FIJ Congrès 2001 : Motions renvoyées au comité exécutif

Resolutions approuvées par le 24ième Congrès de la FIJ reuni a Séoul du 11 au 16 juin 2001



Motions renvoyées au comité exécutif


1. Liberté des médias et droits des journalistes


Proposée par le Syndicat des journalistes croates



Le 24ème Congrès de la FIJ, réuni à Séoul du 11 au 16 juin 2001,


estimant que le travail de la FIJ doit cerner de façon plus efficace les droits sociaux des journalistes,


donne au Comité exécutif des instructions pour que les mots "et les droits des journalistes" soient ajoutés après "liberté des médias" dans tous les documents, déclarations ou communiqués publiés par la FIJ.



2. Politique internationale en matière de chômage et d'inégalités sociales


Proposée par l'ANP, Pérou



Le 24ème Congrès de la FIJ, réuni à Séoul du 11 au 16 juin 2001,


considérant que les dernières informations présentées par l'Organisation internationale du Travail (OIT) révèlent que près d'un milliard de personnes, soit environ un tiers de la population active de la planète, ne disposent pas d'un travail ou reçoivent moins que ce à quoi elles pourraient prétendre,


constatant que sur ce milliard de personnes, quelque 150 millions tentent de survivre sans le moindre emploi et qu'en moyenne, 60 millions de jeunes âgés de 15 à 24 ans n'ont aucune possibilité de travailler.


comprenant les souffrance sociales des travailleurs, parmi lesquels figurent des milliers de journalistes, dues à la crise économique qui a vu le jour en Asie à la fin des années 1990 et s'est, depuis lors, propagée aux autres régions, en particulier en Amérique latine et en Afrique.


décide que le Comité exécutif de la FIJ doit militer auprès du Fonds monétaire international, de la Banque mondiale et des principaux pays industrialisés à propos des politiques mondiales visant à réduire le chômage et la fracture sociale.


Le Congrès donne en outre des instructions au Comité exécutif pour qu'il soutienne de toute urgence la création d'un Bureau d'études économiques et du travail, qui serait amené à réaliser une étude permanente des problèmes de travail, à promouvoir des modes d'emploi alternatifs, et à soutenir des régimes de propriété alternatifs pour les médias, y compris un actionnariat des journalistes et du personnel des médias.

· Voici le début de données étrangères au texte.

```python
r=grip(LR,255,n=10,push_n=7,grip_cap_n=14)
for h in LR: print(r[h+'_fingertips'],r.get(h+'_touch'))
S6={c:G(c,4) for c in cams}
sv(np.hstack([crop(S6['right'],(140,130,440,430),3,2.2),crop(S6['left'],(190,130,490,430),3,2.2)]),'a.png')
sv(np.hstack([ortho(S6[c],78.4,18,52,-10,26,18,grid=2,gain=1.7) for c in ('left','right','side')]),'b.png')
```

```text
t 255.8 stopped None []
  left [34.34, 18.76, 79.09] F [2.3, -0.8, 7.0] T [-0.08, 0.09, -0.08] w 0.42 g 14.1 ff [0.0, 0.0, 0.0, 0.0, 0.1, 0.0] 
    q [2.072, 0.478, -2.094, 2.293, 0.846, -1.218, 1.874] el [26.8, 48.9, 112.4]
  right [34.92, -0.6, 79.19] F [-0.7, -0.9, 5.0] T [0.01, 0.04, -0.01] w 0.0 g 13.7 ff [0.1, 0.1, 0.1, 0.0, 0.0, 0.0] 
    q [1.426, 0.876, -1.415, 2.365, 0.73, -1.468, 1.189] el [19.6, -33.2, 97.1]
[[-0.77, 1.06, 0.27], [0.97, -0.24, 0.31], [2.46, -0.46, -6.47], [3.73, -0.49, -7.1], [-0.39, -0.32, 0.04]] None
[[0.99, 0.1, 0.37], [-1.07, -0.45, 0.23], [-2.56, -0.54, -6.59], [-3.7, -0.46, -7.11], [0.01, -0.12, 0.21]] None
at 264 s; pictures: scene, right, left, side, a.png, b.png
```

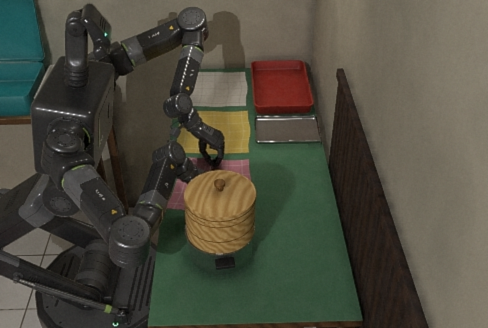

Le Congrès invite le Comité exécutif à créer un fonds avec le soutien d'organisations internationales, de gouvernements des pays industrialisés et d'organisations de journalistes, afin d'appuyer la création et le travail de ce Bureau d'études économique et du travail.



3. Règlement de travail du Comité exécutif de la FIJ


NUJ Grande-Bretagne et Irlande



Le 24ème Congrès de la FIJ, réuni à Séoul du 11 au 16 juin 2001,


constatant que l'article 26, Section VIII, des Statuts stipule que le Comité exécutif "dans le cadre des statuts, (…) instaurera ses propres procédures et règlements de travail.",


prenant acte des événements survenus lors du Comité exécutif de Sydney, où le Trésorier a démissionné du CE, avant de revenir sur sa démission dans la suite de la réunion,


conscient des difficultés que pose la tenue des activités du CE en l'absence de règlement de travail,


donne au prochain Comité exécutif des instructions pour adopter, de toute urgence, un règlement interne destiné à régir ses réunions.


4. Secrétaire général adjoint


NUJ Grande-Bretagne et Irlande


Le 24ème Congrès de la FIJ, réuni à Séoul du 11 au 16 juin 2001,


exprime son inquiétude face au fait que la FIJ ne dispose pas de Secrétaire général adjoint. Le Congrès rappelle que ce poste a été laissé vacant à la création du poste de Directeur de la Division des projets de la FIJ, et bien qu'il reconnaisse l'importance de ce travail pour cette dernière, il constate qu'en l'absence du Secrétaire général, l'organisation se trouve dépourvue de dirigeant officiel.


Le Congrès donne au Comité exécutif des instructions pour qu'il recrute et désigne un Secrétaire général adjoint.


Le Congrès recommande, à la lumière de la prépondérance inévitable du personnel européen au siège de la FIJ, que la personne désignée ne soit pas originaire d'Europe occidentale.